Katharine replied, "They sit conferring by the parlor fire."
"Go, fetch them hither!" said Petruchio.
Away went Katharine without reply to perform her husband's
command.
"Here is a wonder," said Lucentio, "if you talk of a wonder."
"And so it is," said Hortensio. "I marvel what it bodes."
"Marry, peace it bodes," said Petruchio, "and love, and quiet
life, and right supremacy; and, to be short, everything that is
sweet and happy."
Katharine's father, overjoyed to see this reformation in his
daughter, said: "Now, fair befall thee, son Petruchio! You have
won the wager, and I will add another twenty thousand crowns to
her dowry, as if she were another daughter, for she is changed as
if she had never been."
"Nay," said Petruchio, "I will win the wager better yet, and show
more signs of her new-built virtue and obedience." Katharine now
entering with the two ladies, he continued: "See where she comes,
and brings your froward wives as prisoners to her womanly
persuasion. Katharine, that cap of yours does not become you; off
with that bauble, and throw it underfoot."
Katharine instantly took off her cap and threw it down.
"Lord!" said Hortensio's wife, "may I never have a cause to sigh
till I am brought to such a silly pass!"
And Bianca, she, too, said, "Fie! What foolish duty call you
this?"
On this Bianca's husband said to her, "I wish your duty were as
foolish, too! The wisdom of your duty, fair Bianca, has cost me a
hundred crowns since dinner-time."
"The more fool you," said Bianca, "for laying on my duty."

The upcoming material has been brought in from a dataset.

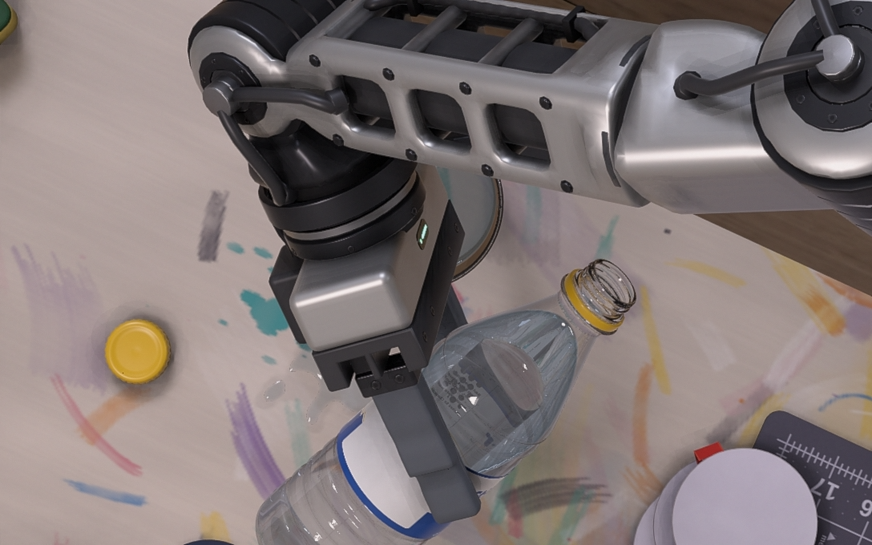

"Katharine," said Petruchio, "I charge you tell these headstrong
women what duty they owe their lords and husbands."
And to the wonder of all present, the reformed shrewish lady
spoke as eloquently in praise of the wifelike duty of obedience
as she had practised it implicitly in a ready submission to
Petruchio's will. And Katharine once more became famous in Padua,
not as heretofore as Katharine the Shrew, but as Katharine the
most obedient and duteous wife in Padua.